Pintu terbuka, dengan cepat Queeneira melangkah dan meninggalkan Siska yang melihatnya dengan kening berkerut bingung.
"Sebenarnya ada apa dengan Nona Queene," batin Siska bingung.
Queeneira melangkah ke arah butik dengan bibir komat-kamit, menyumpah serapahi Gavriel yang kali ini dapat kesempatan dengan sang Mama sebagai perantara. Sumpah demi apapun, rasanya ia ingin sekali makan orok, sangking kesalnya dengan mahluk hidup ciptaan unkel Dirga berpartner dengan onty Kiara.
"Gavriel, bisa tidak kamu kembali lagi saja ke Amerika dan jangan menggangguku," pinta Queeneira dalam hati dengan kesal.
Membuka pintu butik milik keluarganya, Queeneira segera mengedarkan netranya ke segala arah dan menemukan dengan segera dua mahluk hidup yang sedang berdiri berhadapan di ujung sana.
Huft ..
Menghela napas dengan helaan napas kasar, Queeneira akhirnya melangkah mendekati keduanya dan memasang senyum lebar, seakan ia sangat gembira dengan kedatangan Gavriel.

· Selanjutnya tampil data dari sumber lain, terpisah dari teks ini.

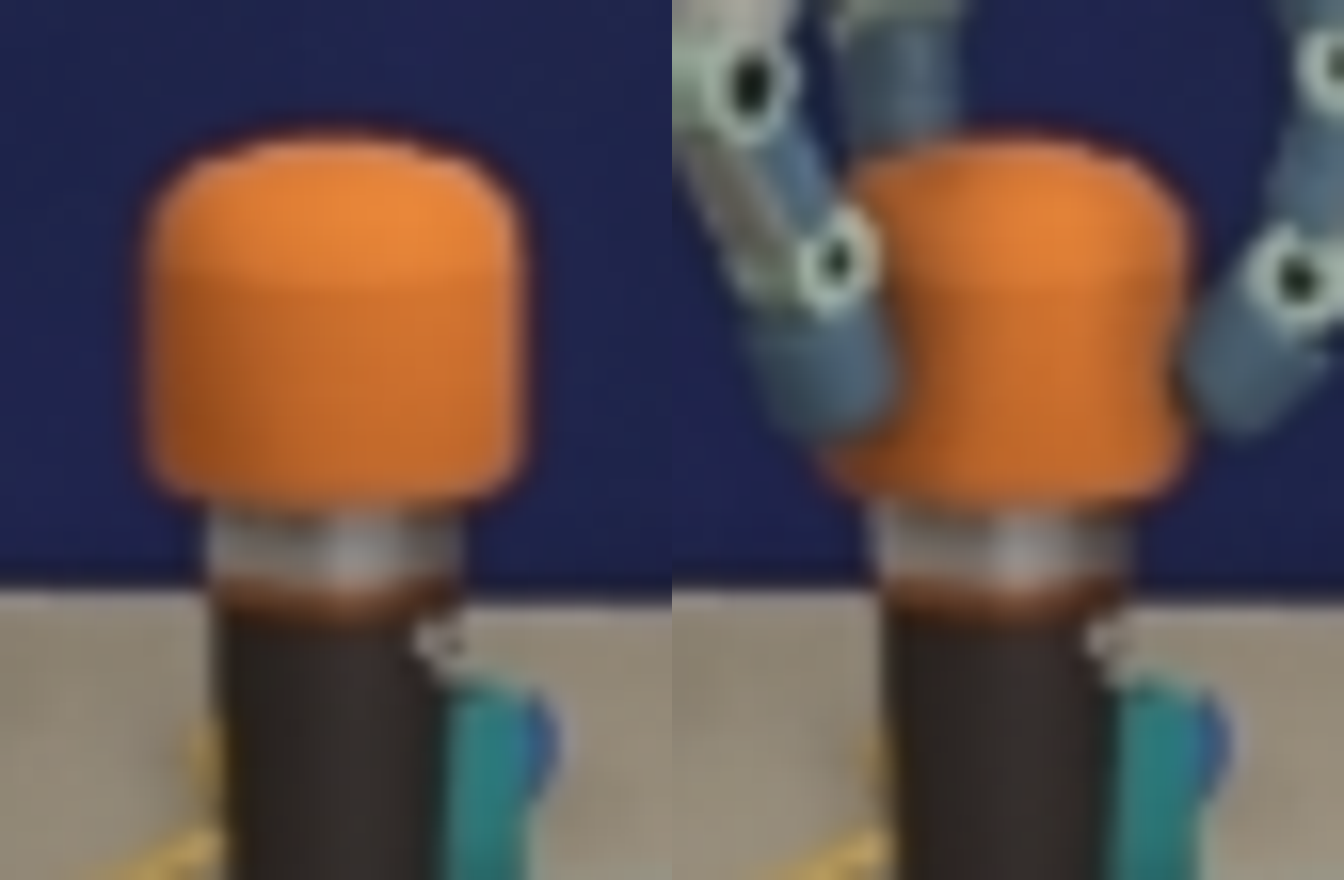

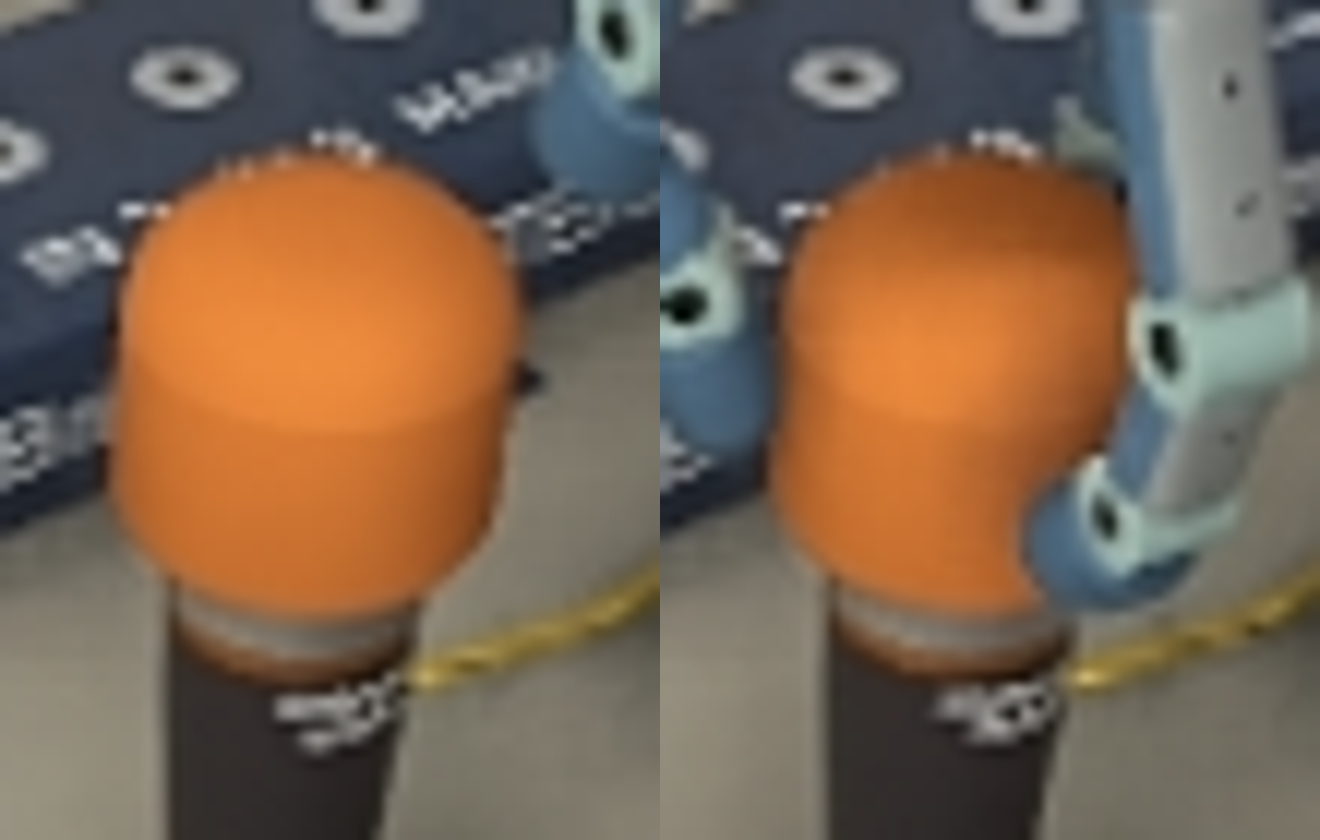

Membuat Gavriel menahan kekehannya, saat sikap Queeneira berubah menjadi lebih manis karena ada Mama Elisa yang juga ikut tersenyum ke arahnya.
"Nah! Gavriel, Queene sudah datang. Kamu ukur jasnya sama Queene aja yah, Queene oasti akan membuatkan yang paling spesial deh untuk kamu. Iya kan, Que?" ujar Elisa dengan antusias kemudian bertanya kepada
Queene, yang hanya mengangguk dan tersenyum kaku menyimpan kesal kepada Gavriel yang sedang menahan kekehannya dalam hati.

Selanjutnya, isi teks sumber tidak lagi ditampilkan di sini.